StorageMojo has been informed that YottaYotta, a storage networking company that EMC invested in a couple of years ago has shut down. EMC reportedly scooped up the IP and key employees. I once worked there and hold stock in the company.

The YY web site is not opening. Reportedly CEO Barton Shigemura, CTO Wayne Karpoff and a number of development and test managers have been let go. An estimated 40 former YY’ers now have EMC badges.

Update: A second source has confirmed the YY shutdown and EMC’s uptake of the IP and about half the people. End update.

The Maui connection
As StorageMojo noted in April, 2006:

EMC’s GM of the Grid & Utility Computing, Ian Baird, mentioned at EMC World in Boston this week that EMC had invested in distributed caching technology developed by YottaYotta, a Canadian startup, for their “Grid Storage” strategic direction.

Distributed caching technology is crucial to creating WAN-based storage infrastructures that operate as if local, despite being spread over thousands of miles, where normal network latency would cripple response times. YottaYotta, an $80M startup based in Edmonton, Alberta, has been working on the technology since its founding in early 2000.

The YottaYotta system was a network-based RAID controller. The controller’s backplane was a network – Infiniband or GigE – so the controller could be physically distributed. The coordination of the distributed controller boards through wide-area cluster software is the company’s key IP.

The StorageMojo take
A coup for EMC. For a few million dollars EMC got the benefit of $80 million in R&D and some fine engineers.
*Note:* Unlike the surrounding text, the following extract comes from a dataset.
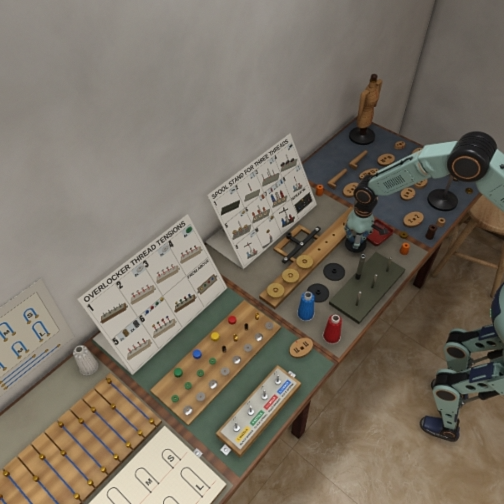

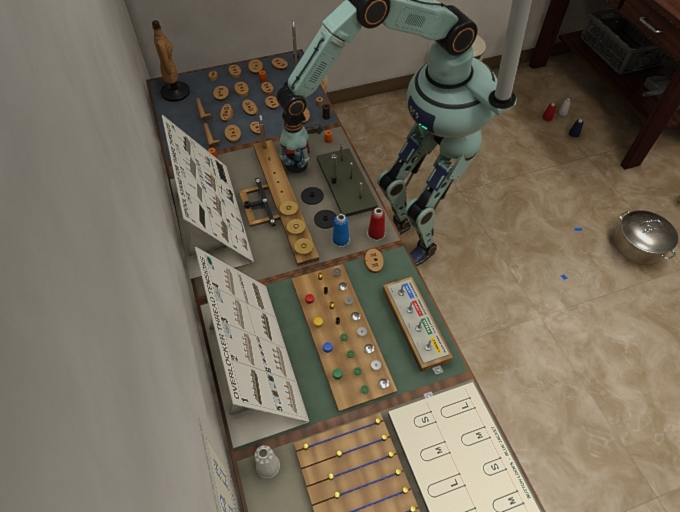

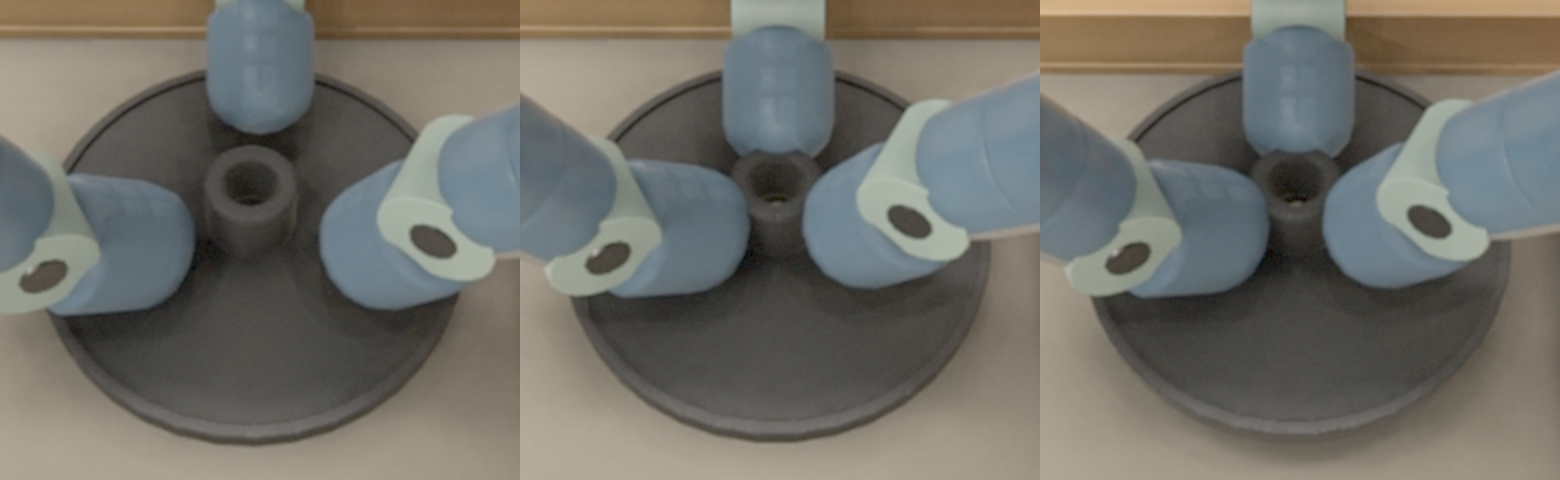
I speculate that EMC will use the YY block technology behind filer heads to provide fast data replication and access across dispersed data centers in the Maui infrastructure.

YY’s fate was sealed 5 years ago when the company abandoned the storage systems market in favor of attempting to market only the RAID controllers. That market could never justify the $80 million invested in the company.

Comments welcome, of course.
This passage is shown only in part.